The money management is the same for all of us. There is no escaping it. Some may like tight stops, some loose. Some like to average down, some like to add to winners. Some scale in, some scale out, some like to get flat, some like to be always in. Either way, they all come out about the same if you do it consistently and don't go from one to the other, especially in the depths of drawdown.

The other 10% involves guessing right. And I've seen just about everything work, from MA crossovers to moon phases.

If your money management is sound it doesn't matter how bad of a guesser you are, you won't get wiped out. And if you are a good guesser you might even make a little money.
 
Quote from oldtime:

1. Only trade from one side. Doesn't matter to me if it's long or short, but stick with that side through thick and thin.

2. Figure out how much you want to risk on one trade and put it on with a stop.

3. Wait until you get stopped out, and then ok, you're done with that trade.

4. Repeat step 2 until you don't get stopped out.

5. Don't do anything.

6. When your profit becomes ridiculously silly, put on another one and treat it like a new trade.

If you don't believe this is a good strategy, just try doing the opposite and see how long you last.

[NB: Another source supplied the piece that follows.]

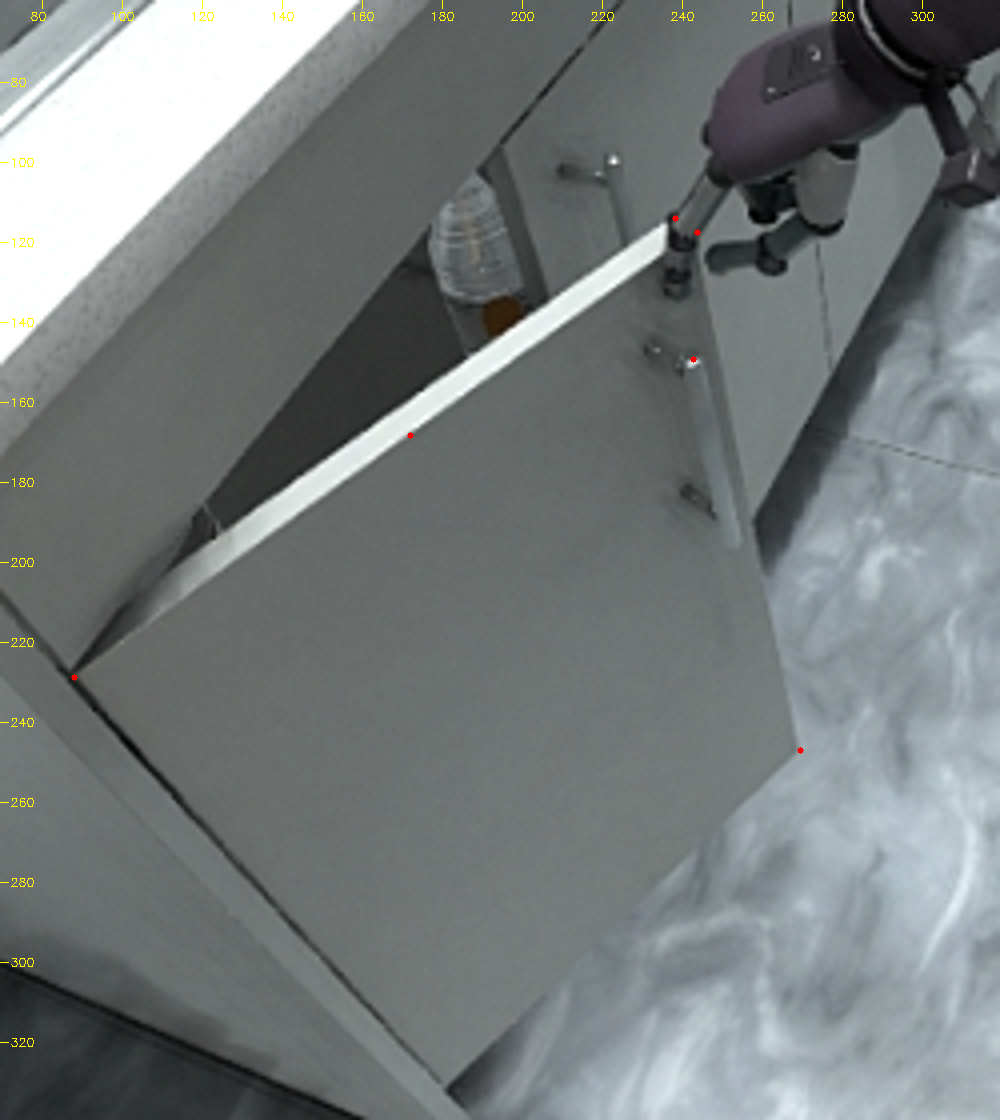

Although there is more to items #2 and #6 than this, in principle I agree that this strategy would indeed suffice for making money in the long run. It sure does sound strange...

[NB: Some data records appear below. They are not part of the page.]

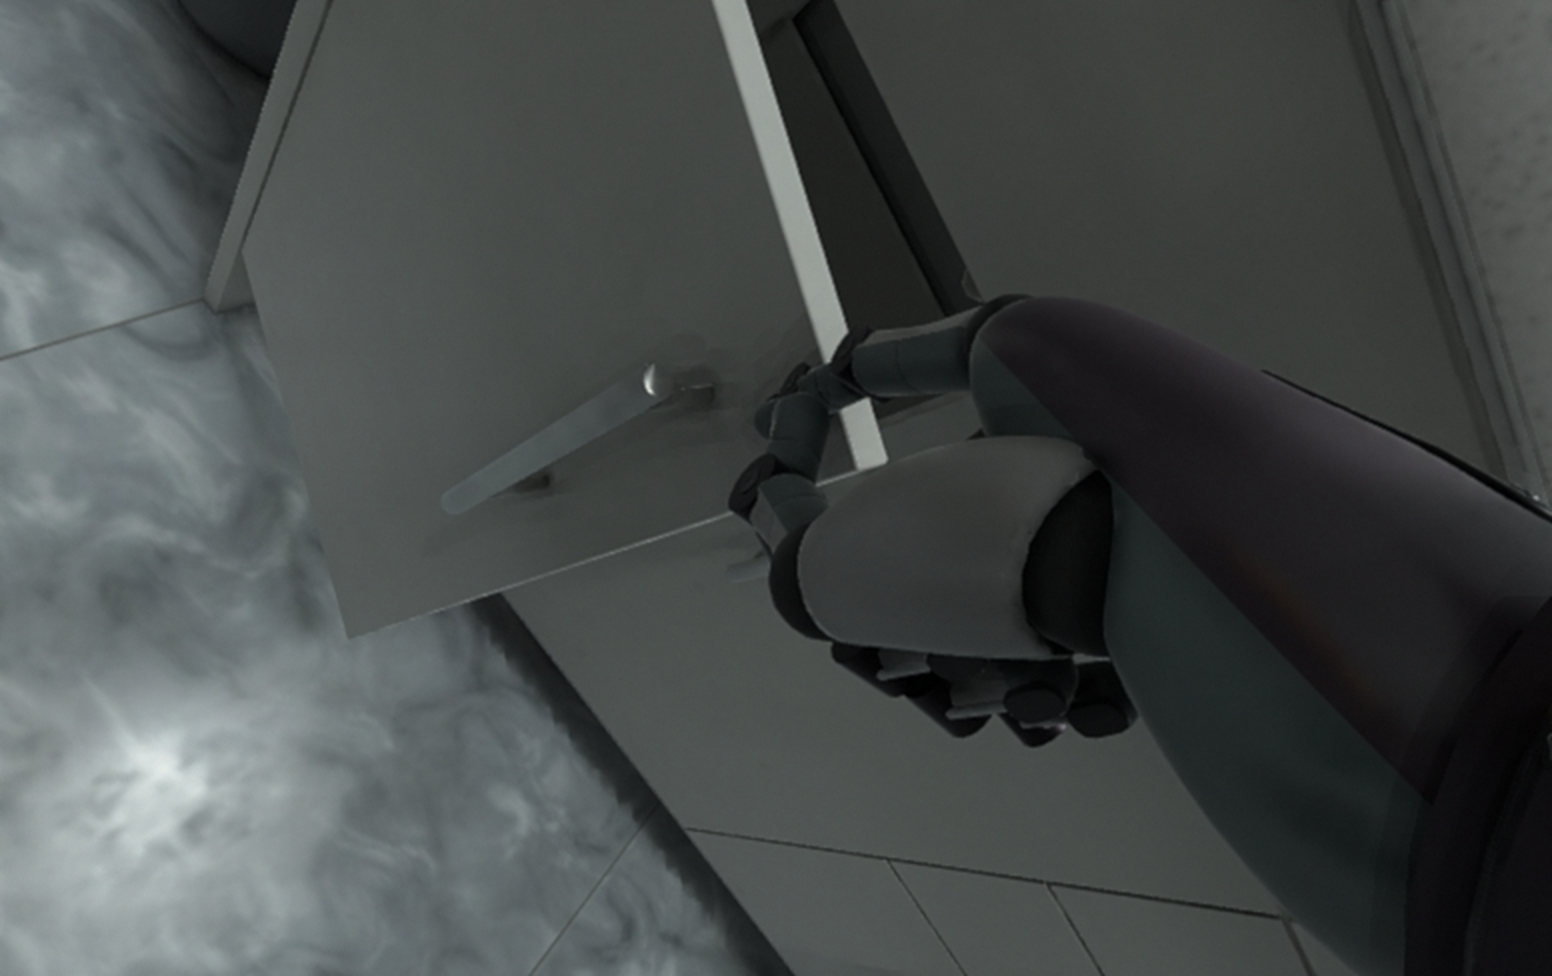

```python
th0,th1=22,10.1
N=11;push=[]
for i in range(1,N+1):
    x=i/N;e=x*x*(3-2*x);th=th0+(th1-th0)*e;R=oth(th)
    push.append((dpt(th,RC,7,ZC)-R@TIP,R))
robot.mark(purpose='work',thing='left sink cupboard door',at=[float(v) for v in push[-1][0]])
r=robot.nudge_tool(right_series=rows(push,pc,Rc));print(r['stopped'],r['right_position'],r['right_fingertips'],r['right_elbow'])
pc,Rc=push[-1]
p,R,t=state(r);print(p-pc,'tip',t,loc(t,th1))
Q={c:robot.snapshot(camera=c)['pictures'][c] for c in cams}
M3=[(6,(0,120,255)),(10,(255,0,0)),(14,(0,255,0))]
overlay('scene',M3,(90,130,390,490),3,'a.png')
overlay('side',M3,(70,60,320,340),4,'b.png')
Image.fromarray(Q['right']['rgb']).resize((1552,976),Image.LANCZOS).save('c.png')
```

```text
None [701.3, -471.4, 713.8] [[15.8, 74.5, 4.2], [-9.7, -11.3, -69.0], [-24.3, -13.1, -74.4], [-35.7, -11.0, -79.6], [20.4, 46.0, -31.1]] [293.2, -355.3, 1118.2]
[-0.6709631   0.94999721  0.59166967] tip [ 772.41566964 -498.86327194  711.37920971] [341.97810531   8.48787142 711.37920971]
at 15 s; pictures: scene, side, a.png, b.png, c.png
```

... But then again, all you need to do in trading is exploit some facet of the markets that is not (entirely) random and manage the downside risk with meticulous care. This strategy of yours would nicely hook on to the fat tails of asset returns and maintain a limited downside on each attempt.

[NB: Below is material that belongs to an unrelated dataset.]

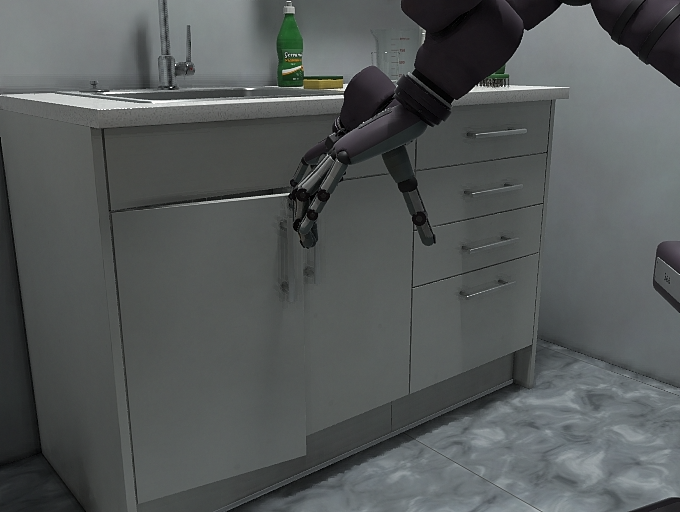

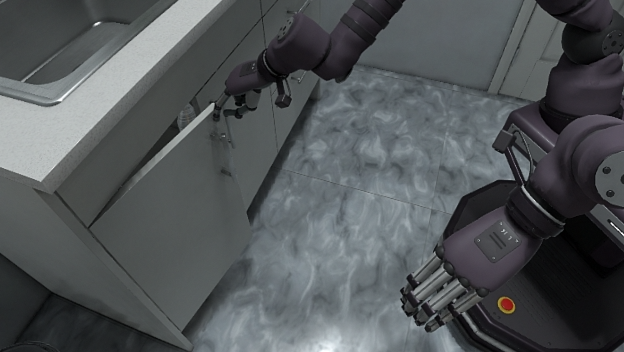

I think one of Van Tharp's books has some information on random entry systems and the profitability thereof. It should be an interesting read to anyone.

Z
 
Quote from Zyker:

Although there is more to items #2 and #6 than this, in principle I agree that this strategy would indeed suffice for making money in the long run. It sure does sound strange...

... But then again, all you need to do in trading is exploit some facet of the markets that is not (entirely) random and manage the downside risk with meticulous care. This strategy of yours would nicely hook on to the fat tails of asset returns and maintain a limited downside on each attempt.

I think one of Van Tharp's books has some information on random entry systems and the profitability thereof. It should be an interesting read to anyone.

Z
I only talk about money and trade management. For me that is 90% of trading, and very rarely ever changes. I'll leave the other 10% which consists of entries and exits up to others. It is always changing depending on the current trading fashion.

otherwise, I have my own deal which doesn't use stops, but I wouldn't recommend anybody else try it. But, I guess if you are daytrading the stop will come on the close whether you want it to or not.
 
Quote from oldtime:

I only talk about money and trade management. For me that is 90% of trading, and very rarely ever changes. I'll leave the other 10% which consists of entries and exits up to others. It is always changing depending on the current trading fashion.


Sure, but I think exits are covered by the topic of prudent trade management. My system provides me an edge of about 0.07-0.15 times the risk per trade (depending on time frame and traded instrument). I don't know if that is good or bad, but the curious thing is that I have no statistical evidence that different entry strategies could make this number any better - or any worse - in the long run. In that sense entries for me are just a way of maintaining consistency.

Z
 
Quote from Zyker:

Sure, but I think exits are covered by the topic of prudent trade management. My system provides me an edge of about 0.07-0.15 times the risk per trade (depending on time frame and traded instrument). I don't know if that is good or bad, but the curious thing is that I have no statistical evidence that different entry strategies could make this number any better - or any worse - in the long run. In that sense entries for me are just a way of maintaining consistency.

Z
yes, good point, I would guess many TA traders weakness is the exit. Sometimes I think it must be arbitrary in that they will look for a set up and simply settle for x ticks.